Editor’s note: this article was edited on 08/08/2024 for brevity.
CV NEWS FEED // An author and former University professor of bioethics is accusing the Vatican’s bioethics research entity the Pontifical Academy for Life (PAV) of condoning euthanasia in a recent publication.
In July, PAV published an 80-page booklet in Italian that provided definitions of various terminology used in current bioethics debates, the Church’s teachings on bioethics topics and end of life care, and “current Italian law on end of life issues,” among other topics, according to a Catholic News Service news release.
The booklet includes warnings about the “multitude of dangers” that could result from legalizing euthanasia, including dangers that are “beyond the intentional violation of human life,” the news release states:
It jeopardizes the role of the doctor whose mission is to care for and preserve the lives of their patients, it could lead to reduced support for assisting those dying a natural death, and it infringes on the freedom of people who may feel pressured to pursue euthanasia to avoid being a burden on their family or society.
However, in an Aug. 8 Daily Compass article, author Tommaso Scandroglio accused PAV of showing support, via the booklet, for assisted suicide and supporting “euthanasia masqueraded as a rejection of therapeutic obstinacy (or a rejection of unreasonable obstinacy in treatment).” According to his LinkedIn profile, Scandroglio was a professor of ethics and bioethics at the European University of Rome from 2014 to 2017.
Scandroglio explained that for the refusal of life-saving treatment to be licit, there is both an objective principle and a subjective principle to consider. The objective principle, he wrote, is the potential ineffectiveness of a life-sustaining treatment.
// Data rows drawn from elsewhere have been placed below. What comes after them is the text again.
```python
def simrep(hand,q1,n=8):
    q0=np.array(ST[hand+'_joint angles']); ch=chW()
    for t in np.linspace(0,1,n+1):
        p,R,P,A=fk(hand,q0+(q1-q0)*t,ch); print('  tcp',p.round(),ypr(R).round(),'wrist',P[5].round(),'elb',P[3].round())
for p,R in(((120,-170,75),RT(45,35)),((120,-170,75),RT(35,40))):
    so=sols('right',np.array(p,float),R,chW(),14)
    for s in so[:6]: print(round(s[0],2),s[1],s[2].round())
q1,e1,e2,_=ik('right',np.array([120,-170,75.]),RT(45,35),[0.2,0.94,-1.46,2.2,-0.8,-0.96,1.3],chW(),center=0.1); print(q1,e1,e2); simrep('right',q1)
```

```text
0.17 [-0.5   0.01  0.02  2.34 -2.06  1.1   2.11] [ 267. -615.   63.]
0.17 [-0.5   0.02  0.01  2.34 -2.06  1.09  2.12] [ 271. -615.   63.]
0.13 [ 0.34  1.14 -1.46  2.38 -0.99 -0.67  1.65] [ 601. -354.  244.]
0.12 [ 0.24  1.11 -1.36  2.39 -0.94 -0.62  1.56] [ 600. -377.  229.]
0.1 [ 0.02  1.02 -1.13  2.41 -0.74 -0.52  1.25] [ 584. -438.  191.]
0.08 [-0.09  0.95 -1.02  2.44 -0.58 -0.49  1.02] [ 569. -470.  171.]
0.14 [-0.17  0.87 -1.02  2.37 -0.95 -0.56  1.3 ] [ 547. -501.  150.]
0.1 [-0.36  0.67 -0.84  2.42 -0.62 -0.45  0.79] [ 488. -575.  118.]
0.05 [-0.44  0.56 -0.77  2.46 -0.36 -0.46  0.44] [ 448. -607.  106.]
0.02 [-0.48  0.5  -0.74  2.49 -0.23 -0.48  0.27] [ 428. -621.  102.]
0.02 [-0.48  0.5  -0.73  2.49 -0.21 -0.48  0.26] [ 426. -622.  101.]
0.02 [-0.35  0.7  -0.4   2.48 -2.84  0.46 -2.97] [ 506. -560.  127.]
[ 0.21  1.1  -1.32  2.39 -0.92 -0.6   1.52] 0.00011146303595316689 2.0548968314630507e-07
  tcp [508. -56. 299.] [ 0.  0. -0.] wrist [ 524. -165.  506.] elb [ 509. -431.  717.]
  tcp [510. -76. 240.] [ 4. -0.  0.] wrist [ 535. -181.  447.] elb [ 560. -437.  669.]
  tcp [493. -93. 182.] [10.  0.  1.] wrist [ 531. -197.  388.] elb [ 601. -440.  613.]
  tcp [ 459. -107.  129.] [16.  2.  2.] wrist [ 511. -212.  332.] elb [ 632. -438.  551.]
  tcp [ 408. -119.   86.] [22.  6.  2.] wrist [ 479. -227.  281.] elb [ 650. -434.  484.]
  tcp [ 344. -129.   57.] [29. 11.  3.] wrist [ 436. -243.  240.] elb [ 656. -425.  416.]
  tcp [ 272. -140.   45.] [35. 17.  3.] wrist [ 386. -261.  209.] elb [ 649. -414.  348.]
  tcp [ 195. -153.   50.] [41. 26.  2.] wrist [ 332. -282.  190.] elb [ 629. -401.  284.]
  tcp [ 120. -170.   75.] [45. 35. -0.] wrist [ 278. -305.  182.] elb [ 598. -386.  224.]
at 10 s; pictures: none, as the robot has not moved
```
The subjective principle that must be taken into account is whether the patient considers the life-saving treatment to be disproportionate in his or her particular situation.
PAV’s booklet refers to the Italian law called Advance Treatment Provisions (DAT), which is essentially a “living will” in which a patient can specify in advance his or her health treatment preferences, including regarding acceptance of life-sustaining treatments.
Scandroglio argued that DAT “is generally used for euthanasia purposes and therefore should not in principle be sponsored” and criticized PAV for indicating approval of DAT by offering, at the end of the booklet, an example of a DAT form for Italians’ reference.
In the booklet’s proposed DAT form, Scandroglio explained, the registrant may be able to refuse invasive and non-invasive mechanical ventilation, among other life-sustaining interventions. Scandroglio argued that PAV’s booklet “opens up the possibility of refusing assisted nutrition and hydration,” arguing that “PAV considers it permissible to discontinue these therapies because they could constitute futile treatment.”
The Catholic Church generally considers artificial food and water as “ordinary care,” unless those measures fail to provide nourishment to the patient in extreme cases, such as when the body can no longer absorb the nutrients.
Scandroglio acknowledged that in “exceptional” and “rare cases,” these treatments are futile, but added that PAV’s booklet does not specify that these cases are rare.
Turning to discuss the subjective principle, he noted that PAV’s booklet, on numerous pages, highlights the subjective opinion of the patient as a factor in determining the licitness of refusing life-sustaining treatment.
One such example was on the booklet’s page 64, which reads: “Even if the treatments were clinically appropriate, they might nevertheless be disproportionate if the sick person considered them too burdensome in his circumstances. Not to undertake or to suspend those treatments is, at this point, not only possible, but, as Pope Francis says, ‘dutiful’”.
Scandroglio later highlighted that, according to a passage from the Catechism of the Catholic Church that the PAV booklet quotes, the patient’s wishes and interests can only be complied with if they are in accord with reason and justice. As a result, while the patient’s circumstantial needs and preferences are important, he wrote, “the final word” is found in the objective criteria of the treatment’s benefits, rather than the patient’s subjective opinion.